Independentemente do tamanho da empresa ou segmento, o endividamento empresarial pode acontecer. Com o patamar elevado das taxas reais de juros e as dificuldades causadas pela pandemia, guerra na Ucrânia e risco de diminuição da atividade econômica mundial, o impacto já é sentido, significativamente, com o endividamento de muitas empresas.
Segundo o consultor financeiro e diretor executivo da Planope Consultoria , Daverson Furlan, o desequilíbrio nas contas do governo, refletido na Selic e nos juros reais, desestimula o investimento produtivo e eleva o custo dos empréstimos e os financiamentos encarecem os produtos, diminuindo a competitividade e lucratividade de praticamente todos os empreendimentos no País.
“O aumento da taxa Selic e sua manutenção em patamar extremamente elevado (13,75% em novembro), implica num juro real, descontada a inflação medida pelo IPCA de 6,47% nos últimos 12 meses, de aproximadamente 6,8%. Esses altos juros reais encarecem o crédito ao consumidor, desaquecendo diversos setores da economia, culminando em receitas menores para as empresas”, explica Furlan.
Mas esse endividamento não deve ser necessariamente considerado algo negativo.“Financiar bens produtivos é saudável porque geralmente é feito com taxas de juros mais baixas, pois o bem adquirido geralmente é garantia, diminuindo o risco e sua amortização está atrelada a geração de caixa pelas operações”, aponta o consultor.

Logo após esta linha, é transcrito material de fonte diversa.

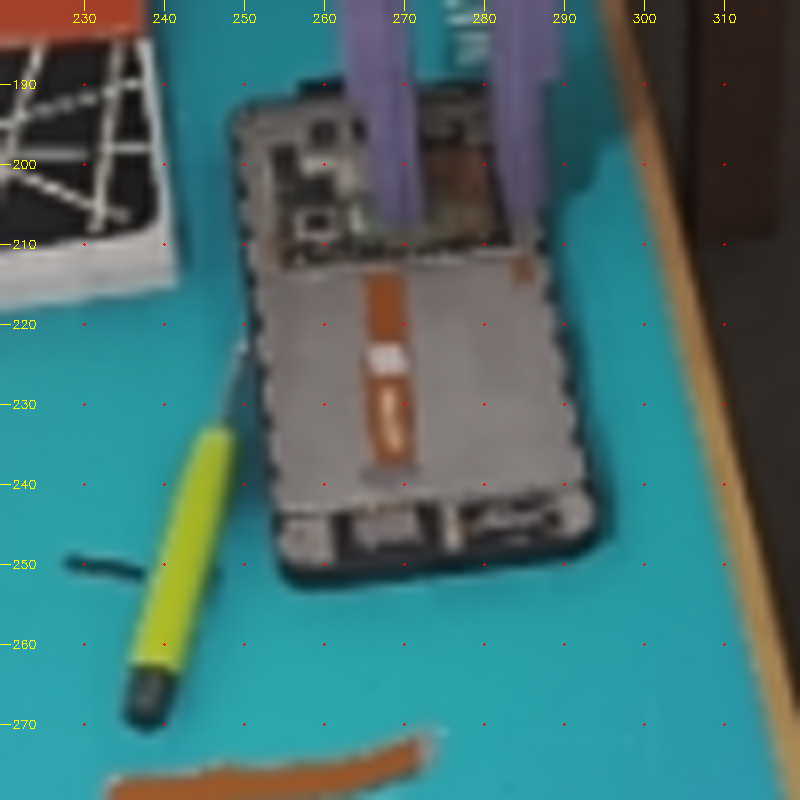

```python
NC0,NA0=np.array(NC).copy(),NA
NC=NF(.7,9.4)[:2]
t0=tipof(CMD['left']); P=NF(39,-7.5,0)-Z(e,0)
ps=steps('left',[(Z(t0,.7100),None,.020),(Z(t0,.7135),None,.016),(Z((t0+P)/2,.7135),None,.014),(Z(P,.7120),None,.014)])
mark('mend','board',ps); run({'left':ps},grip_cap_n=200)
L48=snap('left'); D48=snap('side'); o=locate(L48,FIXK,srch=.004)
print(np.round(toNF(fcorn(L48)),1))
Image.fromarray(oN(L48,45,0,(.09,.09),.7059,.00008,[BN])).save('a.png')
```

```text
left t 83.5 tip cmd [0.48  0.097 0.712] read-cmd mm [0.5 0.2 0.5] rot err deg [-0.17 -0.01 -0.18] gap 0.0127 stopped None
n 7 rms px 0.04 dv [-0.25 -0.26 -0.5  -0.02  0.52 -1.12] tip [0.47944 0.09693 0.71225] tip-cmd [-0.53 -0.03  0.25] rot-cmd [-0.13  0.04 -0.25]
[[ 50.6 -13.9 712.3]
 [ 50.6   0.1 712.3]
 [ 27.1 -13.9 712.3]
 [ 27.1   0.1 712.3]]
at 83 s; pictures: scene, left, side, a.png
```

Segundo o especialista, o endividamento mais sensível é aquele representado pelos empréstimos para as empresas pagarem suas contas: com taxas de juros maiores, pouca ou nenhuma carência e prazos de amortização bastante curtos.
Outra contra indicação de endividamento empresarial é quando as operações são de curtíssimo prazo, elevando o custo financeiro, afetando a margem da operação e impactando o caixa.
Quando um negócio começa a estagnar por conta das dívidas, então é a hora de fazer uma análise do que se deve e reavaliar as prioridades.
Conforme Furlan, em geral, as causas do endividamento de baixa qualidade são:
♦ Quedas nas vendas;
♦ Inadimplência dos clientes;
♦ Baixa ou nula geração de caixa, causada por precificação incorreta;
♦ Investimentos equivocados, por erros de planejamento.